Of the _Frogs_ which I brought home, only one survived the second year. But this one appeared to thrive in a remarkable degree for several years. It would apparently lie dormant for many months, and would then reappear, lively, fat, and much grown, for a few weeks in the late summer or early autumn; after which he would be no more seen until the following year.

_Toads_ are more interesting than Frogs; and, indeed, in a city garden, by no means produce that feeling of loathing which is popularly supposed to be inherent in them. On the contrary, they quickly become tame, and almost assume the _status_ of garden pets. And as a matter of fact, I entirely disagree with Shakespeare, who calls them “ugly and venomous.”

At first the Toads which I imported would come out regularly on suitable evenings, and sit or hop about on the damp grass or flower-borders. And they exhibited a most special tendency (as has been observed by others) to come down to the house as if desiring an entrance. Indeed, when the door was open they would not unfrequently walk in. And I have more than once found one of them in my study or other room, sitting up in a corner, looking happy and comfortable, and quietly staring at me with its bright eyes, as if I were the real intruder.

The direction of my rooms from the garden is from south to north. I do not know if this was possibly expressive of any migratory instinct.

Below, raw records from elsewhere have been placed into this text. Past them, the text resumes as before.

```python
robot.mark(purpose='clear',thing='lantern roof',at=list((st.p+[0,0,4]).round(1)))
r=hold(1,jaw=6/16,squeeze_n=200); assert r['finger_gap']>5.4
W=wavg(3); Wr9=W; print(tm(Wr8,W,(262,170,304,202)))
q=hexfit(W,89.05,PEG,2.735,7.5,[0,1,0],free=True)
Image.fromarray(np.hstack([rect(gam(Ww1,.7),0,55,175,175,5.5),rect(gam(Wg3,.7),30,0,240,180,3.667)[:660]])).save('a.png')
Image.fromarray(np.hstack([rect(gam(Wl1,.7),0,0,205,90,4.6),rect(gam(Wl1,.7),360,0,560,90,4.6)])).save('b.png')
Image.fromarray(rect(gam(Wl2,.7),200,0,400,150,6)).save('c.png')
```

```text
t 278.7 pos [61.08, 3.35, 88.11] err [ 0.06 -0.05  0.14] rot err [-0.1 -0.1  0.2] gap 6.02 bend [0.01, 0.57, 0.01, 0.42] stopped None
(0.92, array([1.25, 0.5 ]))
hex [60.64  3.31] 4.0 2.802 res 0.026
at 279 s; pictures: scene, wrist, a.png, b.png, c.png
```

Like the Frogs, of a number of Toads which I introduced into my garden, only three or four remained in the following year; and soon all disappeared, except one, whose end was peculiar and of dramatic interest. It occurred in this way: A neighbour kept in his adjacent garden some other reptiles, namely, some non-poisonous snakes. One of these seems to have escaped from its cage and got over the dividing wall into my garden, and on one summer morning was discovered by me on my grass-plot, with this Toad (about a half-grown one) in his mouth, which he was trying to kill or swallow. I suppose the Toad was too large or too lively, for the snake was making very serious exertions, and was actively agitating its body in a linear direction. When seen at a distance, it looked like a stout piece of cord or fine rope agitated by the wind, with a movement like that of a carpet when it is flapped and shaken. The Toad had been seized by the hinder part of its back, as shown by the two bleeding punctures afterwards found.

When the snake saw me advancing towards it, it rapidly wriggled or undulated away towards the ivy-covered wall, where it was lost. But it retained its hold of the Toad almost to the last, and until I had got quite close up to it.

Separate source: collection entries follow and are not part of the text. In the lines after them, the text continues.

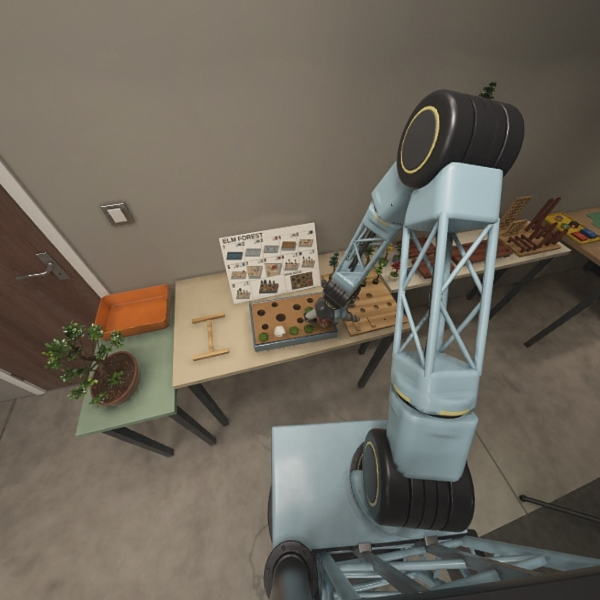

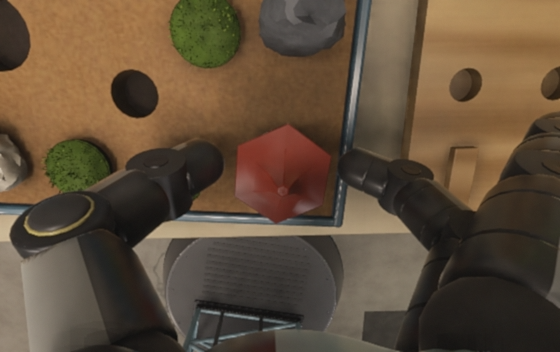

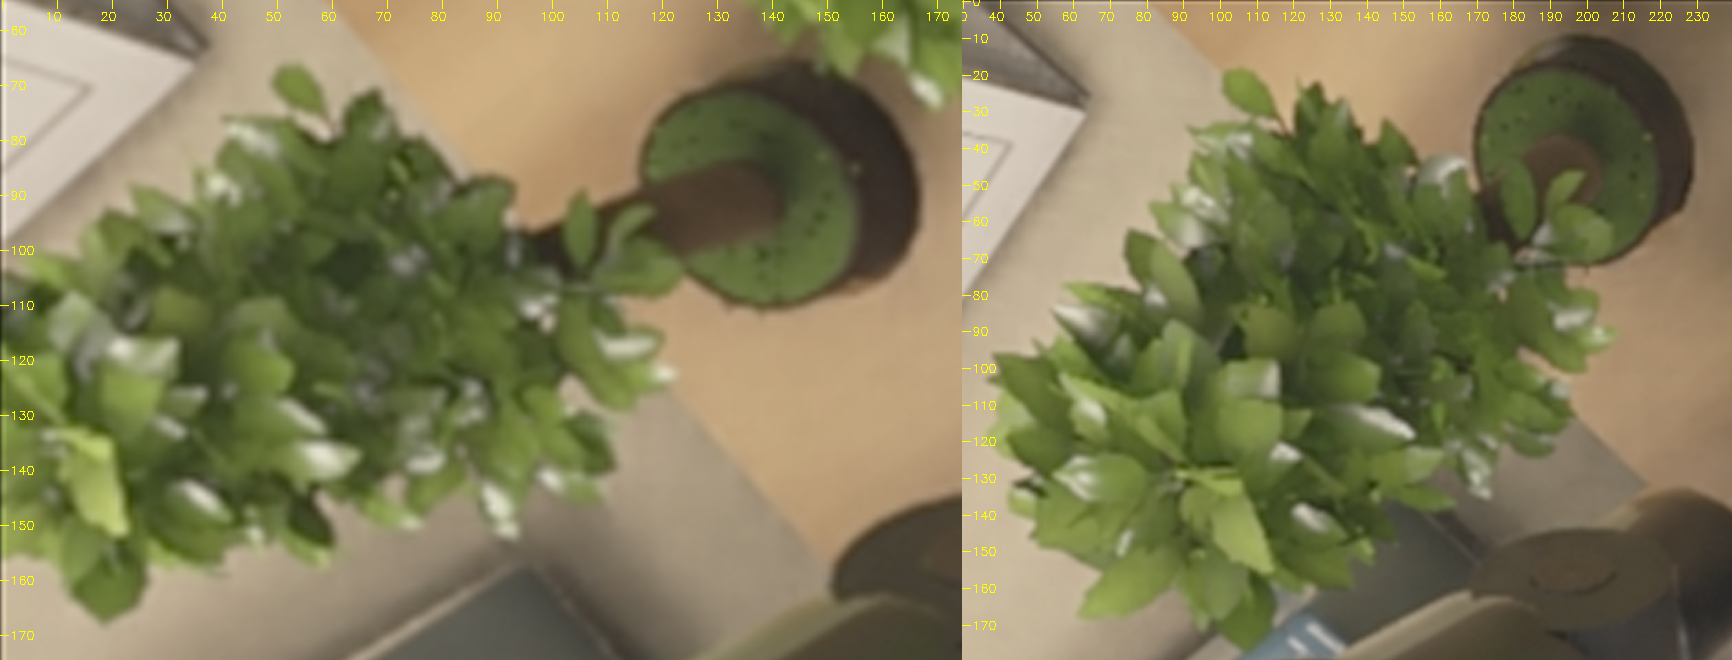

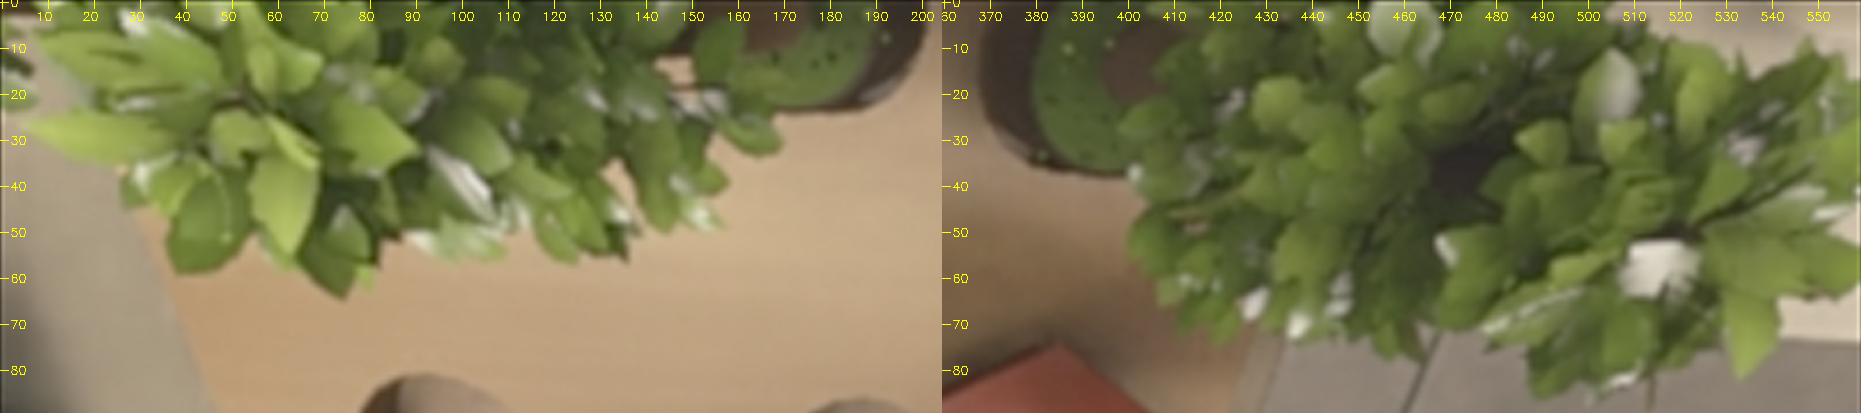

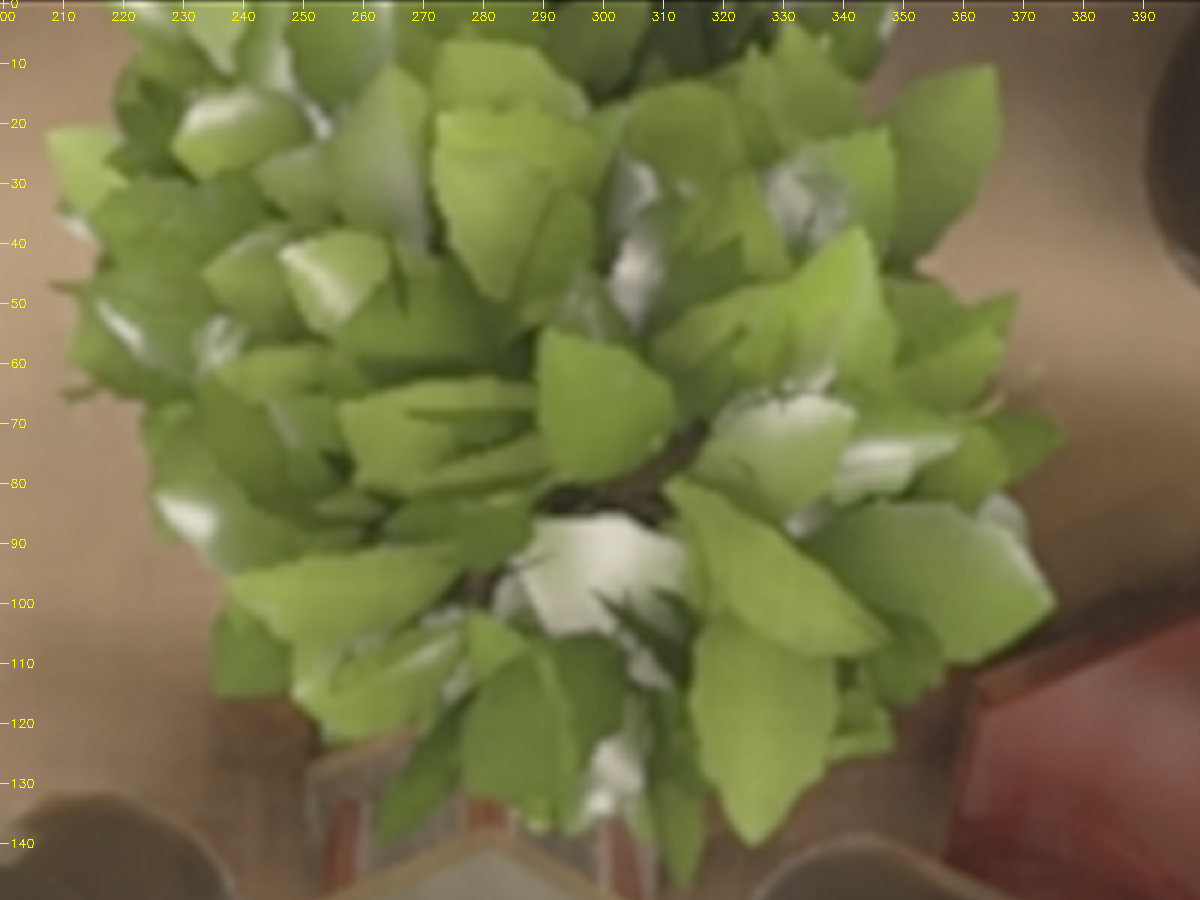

This incident is not only interesting, but it also shows that these reptiles must have some instinctive power of knowing of the neighbourhood of comparatively distant prey; for the rockery stones from which it was taken must have been at least thirty to forty yards from its own domicile. Such an instinct would seem to be the equivalent of that well known to be possessed by birds of prey. I regret that this poor Toad did not long survive his fright and bad usage.

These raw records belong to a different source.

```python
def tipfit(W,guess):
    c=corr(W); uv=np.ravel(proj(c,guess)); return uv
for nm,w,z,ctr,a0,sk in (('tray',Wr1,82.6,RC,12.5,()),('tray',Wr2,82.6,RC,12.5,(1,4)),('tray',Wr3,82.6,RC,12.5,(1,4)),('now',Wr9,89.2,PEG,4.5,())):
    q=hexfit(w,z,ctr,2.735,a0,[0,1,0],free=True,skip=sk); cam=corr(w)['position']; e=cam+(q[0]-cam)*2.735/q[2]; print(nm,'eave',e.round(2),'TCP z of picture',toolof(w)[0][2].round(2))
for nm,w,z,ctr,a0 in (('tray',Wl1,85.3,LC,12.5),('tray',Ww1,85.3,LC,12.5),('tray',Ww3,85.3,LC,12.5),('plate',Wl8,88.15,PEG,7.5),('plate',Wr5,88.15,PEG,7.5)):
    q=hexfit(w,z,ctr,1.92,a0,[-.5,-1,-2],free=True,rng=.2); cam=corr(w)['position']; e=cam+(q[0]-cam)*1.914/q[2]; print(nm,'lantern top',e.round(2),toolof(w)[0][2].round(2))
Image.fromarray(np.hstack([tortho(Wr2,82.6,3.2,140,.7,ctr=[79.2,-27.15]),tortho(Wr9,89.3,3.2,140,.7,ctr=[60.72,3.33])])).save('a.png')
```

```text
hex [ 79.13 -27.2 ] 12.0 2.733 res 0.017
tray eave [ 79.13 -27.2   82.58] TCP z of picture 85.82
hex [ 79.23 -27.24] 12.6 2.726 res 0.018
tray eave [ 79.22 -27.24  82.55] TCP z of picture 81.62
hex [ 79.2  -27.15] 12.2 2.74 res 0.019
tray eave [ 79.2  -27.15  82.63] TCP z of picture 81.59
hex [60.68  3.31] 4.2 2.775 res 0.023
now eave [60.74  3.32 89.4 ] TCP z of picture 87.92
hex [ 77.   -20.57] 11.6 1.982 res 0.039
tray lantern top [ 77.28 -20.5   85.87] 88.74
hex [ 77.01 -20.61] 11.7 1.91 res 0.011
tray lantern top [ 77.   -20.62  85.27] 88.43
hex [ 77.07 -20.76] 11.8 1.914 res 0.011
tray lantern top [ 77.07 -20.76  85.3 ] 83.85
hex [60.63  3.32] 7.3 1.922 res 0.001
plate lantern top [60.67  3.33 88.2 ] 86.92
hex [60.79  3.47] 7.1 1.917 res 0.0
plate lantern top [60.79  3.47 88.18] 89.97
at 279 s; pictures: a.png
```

My Toads have exhibited the usual tendency of these animals to hide away beneath stones or earth, and in unfrequented corners. When discovered it is curious to watch their half-frightened expression, and their peculiar mode of breathing by their under jaw, which appears at once to increase in rapidity. They do not resist much when handled, but it is curious to note how they continue to swell their sides out, until they produce a very prominent rotundity of their body. After the episode of the Snake and my Toad, the idea suggests itself that this is intended to make themselves as large as possible, not from envy of the Ox, as stated in the fable with reference to the Frog, but to make themselves too large a morsel to be swallowed by the lesser of those animals which prey upon them.

These “Toads in holes” would come out from their retreat in dry weather, a few hours _before_ rain, after which they would again disappear, often for a long season.

INSECTS.—There are plenty of these in every garden, however small; and Bees, Flies, Beetles, and especially Spiders, would afford a never ending source of interest. The only insects which I have specially watched are ANTS, nests and colonies of which appear and reappear every summer upon my garden paths, or upon the adjacent portions of the grass-plots.